Pero sigamos. Estaba en la última gradería, en lo más alto, así que apenas podía distinguir a los jugadores. Daba lo mismo; bastaba con oír golpear el cuero en esos silencios milagrosos que se crean en mitad del denso murmullo de las masas. Porque eso era lo realmente llamativo, ¿cómo era posible que en medio de miles de personas pudiera oírse el golpe de la bota en el balón? La impresión que me causó ver aquel estadio lleno de gente humeante todavía no la he olvidado. En el fútbol, además de ver el partido, hay tiempo para mirar a la gente que tienes a tu alrededor; incluso vi a un tipo de edad avanzada, esa gente que ha vivido todas las derrotas y acude cada domingo con estoicismo al campo, que «lo veía» de espaldas. Fútbol es fútbol.
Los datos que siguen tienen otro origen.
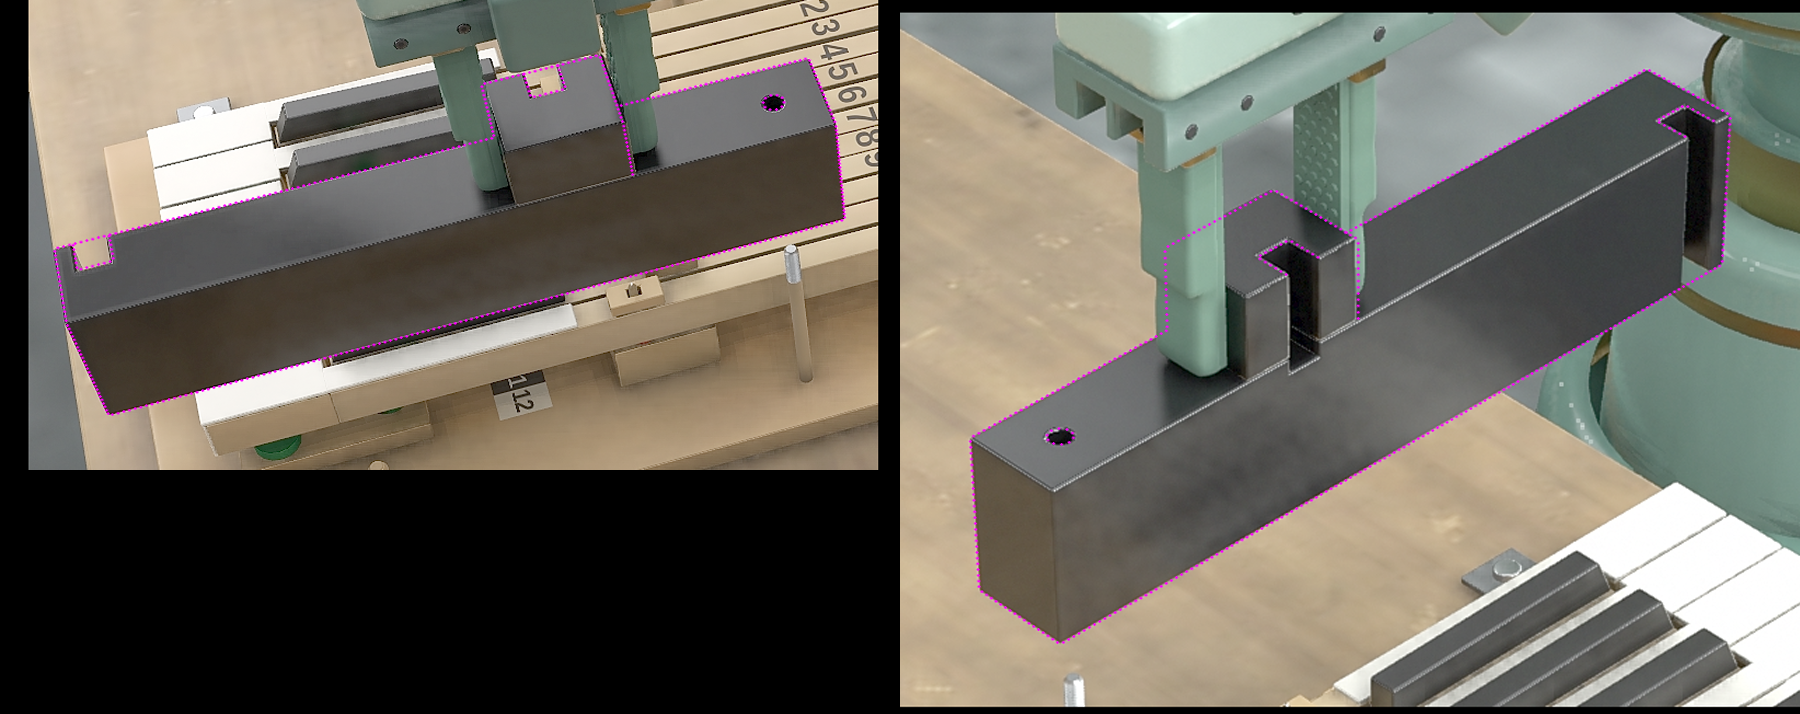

En un estadio todos somos seres anónimos, y ese es el encanto porque nos libera de la pesada carga de ser uno mismo las veinticuatro horas del día, excepto los que se sientan en la tribuna cada vez más confortables y anodinas y parecidas a los palcos de la ópera, como si las élites avanzasen sobre los ciudadanos-aficionados para arrebatarles la pasión a cambio de negocios fatuos o quimeras políticas. El fútbol nos debería liberar incluso, y sobre todo, de la carga de ser un soldado de la causa nacional. Los nacionales han acechado el fútbol desde que alguien con un testarazo certero humilló (esa es la palabra reina del fútbol, humillar) a la URSS o cuando el Barça le metió al Madrid cinco goles en su campo (liga 73-74) y se difundió la idea muy optimista de que esa derrota aceleró la muerte de Franco.

Pero sigamos. Me llamó la atención cómo ese ejército se retira en unos minutos, que es, como es sabido, la operación militar más arriesgada: en silencio, solos o en pareja, con amigos, vecinos o familiares vacían el estadio y enfilan con la cabeza baja y moviéndola obstinadamente cuando pierde su equipo (no puede ser, no puede ser), la senda de los elefantes, como se denomina en la afición barcelonista ese camino hacia la oscuridad de la noche. El fútbol no es política, o no exactamente, pero se lucha por el poder.

Otra cosa son las élites, que han decidido utilizar a las masas como estandarte político, y lo hacen desde el palco para ser contemplados desde el palco, como el césar que es dueño y señor del Barça y de Cataluña entera, lo que no es un mérito político, porque las masas están prisioneras, unos más que otros, de su propia pasión. El uso político del fútbol es un crimen contra la humanidad.

Coda: Rosell prohibió fumar en el campo y sin embargo no renuncia a convertirlo en una bandera. ¿Qué contamina más? ¡Que se fume un caliqueño!